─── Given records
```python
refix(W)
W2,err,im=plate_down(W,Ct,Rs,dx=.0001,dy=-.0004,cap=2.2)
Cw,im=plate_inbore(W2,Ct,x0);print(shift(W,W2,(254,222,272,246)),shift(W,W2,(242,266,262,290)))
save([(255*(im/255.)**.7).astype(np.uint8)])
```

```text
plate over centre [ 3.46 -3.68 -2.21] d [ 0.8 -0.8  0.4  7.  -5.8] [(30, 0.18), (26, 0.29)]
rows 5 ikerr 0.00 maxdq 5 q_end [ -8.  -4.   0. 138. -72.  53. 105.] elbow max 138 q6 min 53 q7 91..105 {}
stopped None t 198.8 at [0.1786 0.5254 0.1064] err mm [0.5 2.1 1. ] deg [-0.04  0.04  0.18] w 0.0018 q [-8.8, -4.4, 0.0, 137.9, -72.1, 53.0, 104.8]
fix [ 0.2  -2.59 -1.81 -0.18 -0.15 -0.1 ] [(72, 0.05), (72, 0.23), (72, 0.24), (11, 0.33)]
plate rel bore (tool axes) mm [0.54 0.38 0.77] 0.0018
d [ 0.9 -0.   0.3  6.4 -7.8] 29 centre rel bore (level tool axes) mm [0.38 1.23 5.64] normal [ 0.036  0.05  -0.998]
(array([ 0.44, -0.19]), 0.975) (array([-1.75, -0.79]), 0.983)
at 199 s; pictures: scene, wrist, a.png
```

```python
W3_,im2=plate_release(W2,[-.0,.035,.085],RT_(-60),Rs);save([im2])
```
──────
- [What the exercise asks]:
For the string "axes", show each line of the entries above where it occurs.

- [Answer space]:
plate rel bore (tool axes) mm [0.54 0.38 0.77] 0.0018
d [ 0.9 -0.   0.3  6.4 -7.8] 29 centre rel bore (level tool axes) mm [0.38 1.23 5.64] normal [ 0.036  0.05  -0.998]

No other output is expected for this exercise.